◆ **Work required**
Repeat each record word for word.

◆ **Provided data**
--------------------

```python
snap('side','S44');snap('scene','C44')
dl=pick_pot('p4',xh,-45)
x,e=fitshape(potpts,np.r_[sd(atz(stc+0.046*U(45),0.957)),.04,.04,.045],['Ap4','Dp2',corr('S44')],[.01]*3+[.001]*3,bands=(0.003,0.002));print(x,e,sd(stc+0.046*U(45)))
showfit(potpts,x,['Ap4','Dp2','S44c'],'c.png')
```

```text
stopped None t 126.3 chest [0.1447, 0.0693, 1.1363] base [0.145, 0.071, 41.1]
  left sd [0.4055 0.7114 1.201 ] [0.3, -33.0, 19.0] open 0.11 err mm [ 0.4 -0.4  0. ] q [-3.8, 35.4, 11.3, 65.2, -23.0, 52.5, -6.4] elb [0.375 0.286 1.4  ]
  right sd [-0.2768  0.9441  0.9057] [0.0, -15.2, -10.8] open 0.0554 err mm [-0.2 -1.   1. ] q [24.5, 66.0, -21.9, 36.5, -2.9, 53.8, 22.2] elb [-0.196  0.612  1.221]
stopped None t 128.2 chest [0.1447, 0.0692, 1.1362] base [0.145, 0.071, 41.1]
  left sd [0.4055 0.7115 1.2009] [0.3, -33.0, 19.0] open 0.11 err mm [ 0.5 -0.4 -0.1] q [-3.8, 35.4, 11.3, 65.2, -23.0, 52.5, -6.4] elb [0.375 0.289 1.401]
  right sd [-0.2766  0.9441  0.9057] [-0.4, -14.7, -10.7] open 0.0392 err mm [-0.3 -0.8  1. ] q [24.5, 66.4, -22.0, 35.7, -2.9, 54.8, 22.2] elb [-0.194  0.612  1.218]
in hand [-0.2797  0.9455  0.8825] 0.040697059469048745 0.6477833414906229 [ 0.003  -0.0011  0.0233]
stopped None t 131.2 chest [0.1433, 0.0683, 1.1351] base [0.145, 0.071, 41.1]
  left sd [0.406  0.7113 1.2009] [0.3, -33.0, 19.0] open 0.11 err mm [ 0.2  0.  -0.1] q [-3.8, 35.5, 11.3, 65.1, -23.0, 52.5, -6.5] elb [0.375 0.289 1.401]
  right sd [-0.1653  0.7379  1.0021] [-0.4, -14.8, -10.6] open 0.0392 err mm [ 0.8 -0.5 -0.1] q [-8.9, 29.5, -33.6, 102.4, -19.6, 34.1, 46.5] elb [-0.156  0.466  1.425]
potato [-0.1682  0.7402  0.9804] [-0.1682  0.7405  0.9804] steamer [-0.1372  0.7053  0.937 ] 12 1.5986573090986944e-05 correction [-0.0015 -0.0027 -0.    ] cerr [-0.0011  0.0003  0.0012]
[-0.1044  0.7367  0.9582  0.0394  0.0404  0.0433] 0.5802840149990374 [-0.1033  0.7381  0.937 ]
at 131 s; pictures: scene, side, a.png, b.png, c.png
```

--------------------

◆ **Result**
```python
snap('side','S44');snap('scene','C44')
dl=pick_pot('p4',xh,-45)
x,e=fitshape(potpts,np.r_[sd(atz(stc+0.046*U(45),0.957)),.04,.04,.045],['Ap4','Dp2',corr('S44')],[.01]*3+[.001]*3,bands=(0.003,0.002));print(x,e,sd(stc+0.046*U(45)))
showfit(potpts,x,['Ap4','Dp2','S44c'],'c.png')
```

```text
stopped None t 126.3 chest [0.1447, 0.0693, 1.1363] base [0.145, 0.071, 41.1]
  left sd [0.4055 0.7114 1.201 ] [0.3, -33.0, 19.0] open 0.11 err mm [ 0.4 -0.4  0. ] q [-3.8, 35.4, 11.3, 65.2, -23.0, 52.5, -6.4] elb [0.375 0.286 1.4  ]
  right sd [-0.2768  0.9441  0.9057] [0.0, -15.2, -10.8] open 0.0554 err mm [-0.2 -1.   1. ] q [24.5, 66.0, -21.9, 36.5, -2.9, 53.8, 22.2] elb [-0.196  0.612  1.221]
stopped None t 128.2 chest [0.1447, 0.0692, 1.1362] base [0.145, 0.071, 41.1]
  left sd [0.4055 0.7115 1.2009] [0.3, -33.0, 19.0] open 0.11 err mm [ 0.5 -0.4 -0.1] q [-3.8, 35.4, 11.3, 65.2, -23.0, 52.5, -6.4] elb [0.375 0.289 1.401]
  right sd [-0.2766  0.9441  0.9057] [-0.4, -14.7, -10.7] open 0.0392 err mm [-0.3 -0.8  1. ] q [24.5, 66.4, -22.0, 35.7, -2.9, 54.8, 22.2] elb [-0.194  0.612  1.218]
in hand [-0.2797  0.9455  0.8825] 0.040697059469048745 0.6477833414906229 [ 0.003  -0.0011  0.0233]
stopped None t 131.2 chest [0.1433, 0.0683, 1.1351] base [0.145, 0.071, 41.1]
  left sd [0.406  0.7113 1.2009] [0.3, -33.0, 19.0] open 0.11 err mm [ 0.2  0.  -0.1] q [-3.8, 35.5, 11.3, 65.1, -23.0, 52.5, -6.5] elb [0.375 0.289 1.401]
  right sd [-0.1653  0.7379  1.0021] [-0.4, -14.8, -10.6] open 0.0392 err mm [ 0.8 -0.5 -0.1] q [-8.9, 29.5, -33.6, 102.4, -19.6, 34.1, 46.5] elb [-0.156  0.466  1.425]
potato [-0.1682  0.7402  0.9804] [-0.1682  0.7405  0.9804] steamer [-0.1372  0.7053  0.937 ] 12 1.5986573090986944e-05 correction [-0.0015 -0.0027 -0.    ] cerr [-0.0011  0.0003  0.0012]
[-0.1044  0.7367  0.9582  0.0394  0.0404  0.0433] 0.5802840149990374 [-0.1033  0.7381  0.937 ]
at 131 s; pictures: scene, side, a.png, b.png, c.png
```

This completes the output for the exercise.